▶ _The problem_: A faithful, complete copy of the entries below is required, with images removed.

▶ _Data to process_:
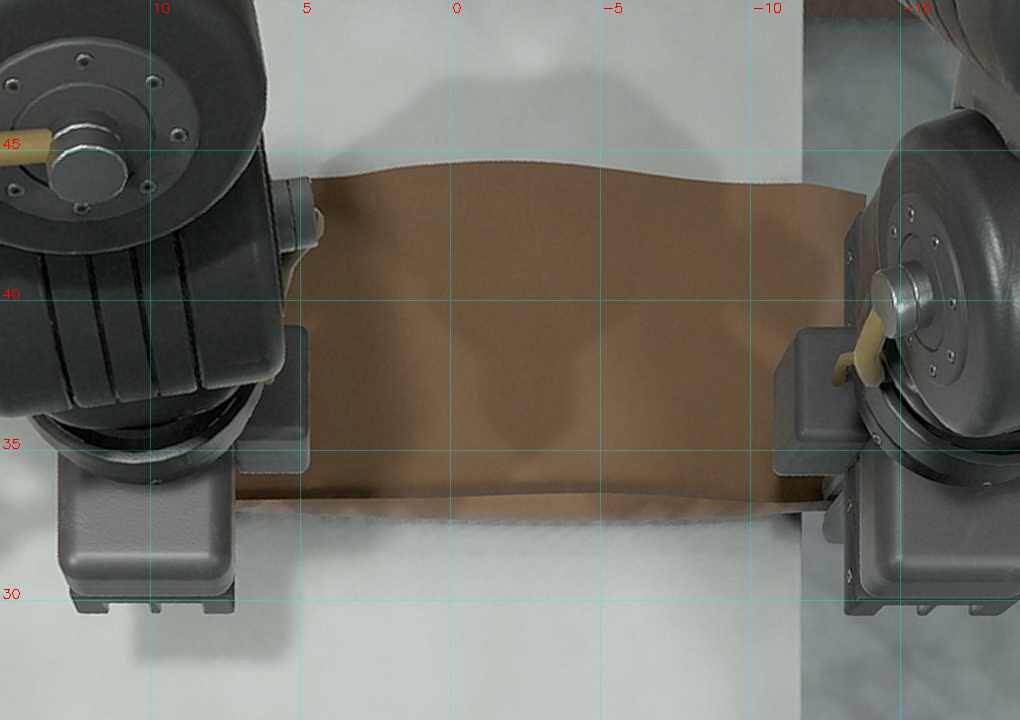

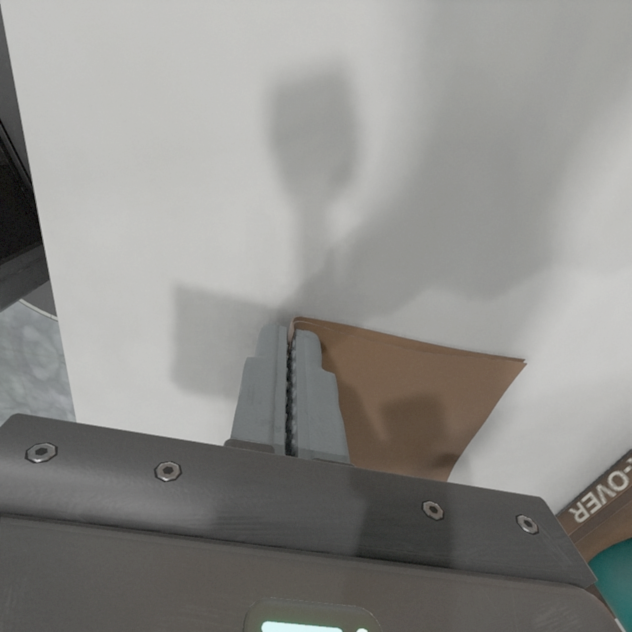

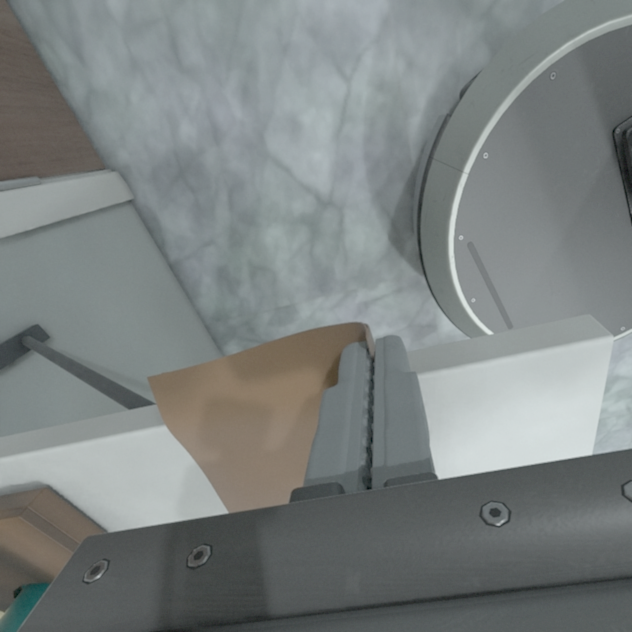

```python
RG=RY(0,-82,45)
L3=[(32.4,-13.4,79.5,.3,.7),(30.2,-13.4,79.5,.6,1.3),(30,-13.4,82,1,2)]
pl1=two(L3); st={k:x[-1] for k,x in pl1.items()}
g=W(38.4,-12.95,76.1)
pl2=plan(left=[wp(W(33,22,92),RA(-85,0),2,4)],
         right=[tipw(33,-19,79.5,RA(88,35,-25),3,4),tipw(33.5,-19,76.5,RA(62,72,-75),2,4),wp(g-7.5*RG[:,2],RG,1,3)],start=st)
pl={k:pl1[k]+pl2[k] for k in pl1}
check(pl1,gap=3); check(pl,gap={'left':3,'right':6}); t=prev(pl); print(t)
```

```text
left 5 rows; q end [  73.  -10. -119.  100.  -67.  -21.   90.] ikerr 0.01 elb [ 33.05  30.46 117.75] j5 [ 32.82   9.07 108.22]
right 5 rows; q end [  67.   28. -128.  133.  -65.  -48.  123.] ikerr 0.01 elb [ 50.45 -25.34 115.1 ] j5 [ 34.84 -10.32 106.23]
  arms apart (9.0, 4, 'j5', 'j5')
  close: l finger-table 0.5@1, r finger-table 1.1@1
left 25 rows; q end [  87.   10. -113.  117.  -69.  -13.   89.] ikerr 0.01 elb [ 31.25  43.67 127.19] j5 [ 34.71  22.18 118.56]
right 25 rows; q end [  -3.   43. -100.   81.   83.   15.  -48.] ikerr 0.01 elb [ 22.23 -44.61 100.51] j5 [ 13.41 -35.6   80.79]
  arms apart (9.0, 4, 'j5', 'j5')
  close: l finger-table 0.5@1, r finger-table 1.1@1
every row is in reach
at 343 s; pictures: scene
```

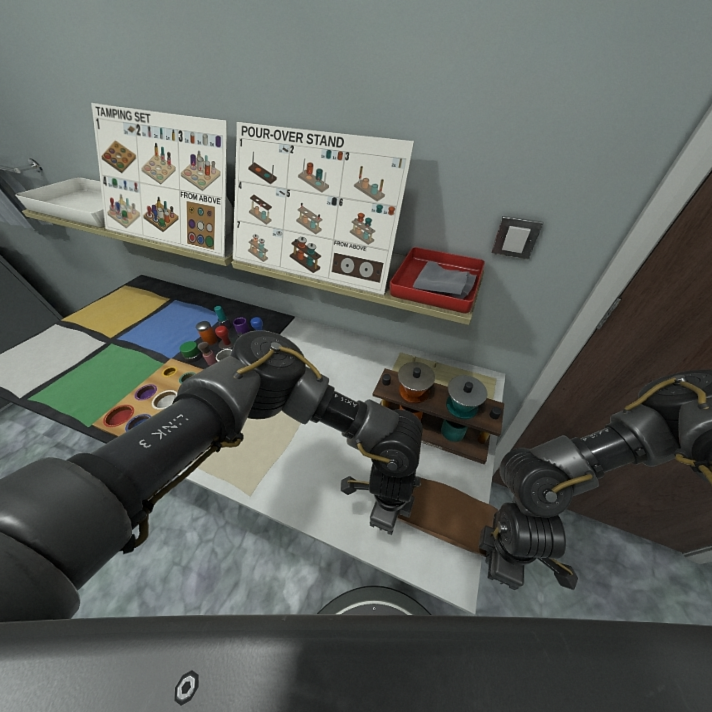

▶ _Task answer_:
```python
RG=RY(0,-82,45)
L3=[(32.4,-13.4,79.5,.3,.7),(30.2,-13.4,79.5,.6,1.3),(30,-13.4,82,1,2)]
pl1=two(L3); st={k:x[-1] for k,x in pl1.items()}
g=W(38.4,-12.95,76.1)
pl2=plan(left=[wp(W(33,22,92),RA(-85,0),2,4)],
         right=[tipw(33,-19,79.5,RA(88,35,-25),3,4),tipw(33.5,-19,76.5,RA(62,72,-75),2,4),wp(g-7.5*RG[:,2],RG,1,3)],start=st)
pl={k:pl1[k]+pl2[k] for k in pl1}
check(pl1,gap=3); check(pl,gap={'left':3,'right':6}); t=prev(pl); print(t)
```

```text
left 5 rows; q end [  73.  -10. -119.  100.  -67.  -21.   90.] ikerr 0.01 elb [ 33.05  30.46 117.75] j5 [ 32.82   9.07 108.22]
right 5 rows; q end [  67.   28. -128.  133.  -65.  -48.  123.] ikerr 0.01 elb [ 50.45 -25.34 115.1 ] j5 [ 34.84 -10.32 106.23]
  arms apart (9.0, 4, 'j5', 'j5')
  close: l finger-table 0.5@1, r finger-table 1.1@1
left 25 rows; q end [  87.   10. -113.  117.  -69.  -13.   89.] ikerr 0.01 elb [ 31.25  43.67 127.19] j5 [ 34.71  22.18 118.56]
right 25 rows; q end [  -3.   43. -100.   81.   83.   15.  -48.] ikerr 0.01 elb [ 22.23 -44.61 100.51] j5 [ 13.41 -35.6   80.79]
  arms apart (9.0, 4, 'j5', 'j5')
  close: l finger-table 0.5@1, r finger-table 1.1@1
every row is in reach
at 343 s; pictures: scene
```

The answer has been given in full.